Obese women had significantly greater vitamin D stores

Enlarged adipose mass in obese individuals serves as a reservoir for vitamin D

Obese women have significantly greater total vitamin D stores than normal-weight women, although the pattern of distribution of the stores is similar, according to a study published in the Journal of Bone and Mineral Research. The research included obese women undergoing bariatric surgery and normal-weight women undergoing abdominal surgery for benign gynaecologic conditions (36 women in total).

The study, ‘Vitamin D Storage in Adipose Tissue of Obese and Normal Weight Women’, led by Dr Angela Carrelli from the Columbia University College of Physicians and Surgeons in New York City, and colleagues examined whether the correlation between body composition, serum 25-hydroxyvitamin D (25[OH]D), vitamin D in subcutaneous (SQ) and omental (OM) adipose, and total adipose stores of vitamin D varied for obese women and normal-weight controls.

They reported that Serum 25OHD was similar between groups (OB:27 ± 2 vs C:26 ± 2ng/mL; p=0.71). Adipose vitamin D concentrations were not significantly different in either SQ (OB:34 ± 9 vs C:26 ± 12ng/g; p=0.63) or OM compartments (OB:51 ± 13 vs C:30 ± 18ng/g; p=0.37).

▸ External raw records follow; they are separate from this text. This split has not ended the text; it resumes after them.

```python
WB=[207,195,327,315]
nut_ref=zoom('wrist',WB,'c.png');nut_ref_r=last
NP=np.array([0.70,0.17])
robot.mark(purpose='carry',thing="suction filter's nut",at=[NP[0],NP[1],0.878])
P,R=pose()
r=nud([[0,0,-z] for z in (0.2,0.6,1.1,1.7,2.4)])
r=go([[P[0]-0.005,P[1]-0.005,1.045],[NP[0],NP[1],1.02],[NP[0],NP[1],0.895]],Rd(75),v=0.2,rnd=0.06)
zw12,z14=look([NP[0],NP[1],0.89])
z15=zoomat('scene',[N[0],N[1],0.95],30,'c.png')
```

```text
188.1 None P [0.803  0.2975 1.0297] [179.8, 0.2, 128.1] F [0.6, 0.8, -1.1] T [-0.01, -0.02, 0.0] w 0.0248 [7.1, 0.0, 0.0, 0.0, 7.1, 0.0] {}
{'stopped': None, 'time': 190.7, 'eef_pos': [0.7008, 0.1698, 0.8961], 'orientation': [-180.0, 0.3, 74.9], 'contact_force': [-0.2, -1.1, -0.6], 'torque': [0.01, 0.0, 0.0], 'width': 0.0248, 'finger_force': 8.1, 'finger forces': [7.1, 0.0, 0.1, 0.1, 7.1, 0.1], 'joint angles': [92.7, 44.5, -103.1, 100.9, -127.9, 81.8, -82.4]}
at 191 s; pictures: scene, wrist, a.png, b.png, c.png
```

Total body vitamin D stores were significantly greater in OB (2.3 ± 0.6 vs C:0.4 ± 0.8mg; p<0.01). In summary, while OB had significantly greater total vitamin D stores than C, the relationship between serum 25OHD and fat vitamin D and the overall pattern of distribution of vitamin D between the OM and SQ fat compartments was similar. Obese women had significantly greater total body vitamin D stores.

"Our data demonstrate that obese subjects have greater adipose stores of vitamin D," the authors write. "They support the hypotheses that the enlarged adipose mass in obese individuals serves as a reservoir for vitamin D, and that the increased amount of vitamin D required to saturate this depot may predispose obese individuals to inadequate serum 25(OH)D."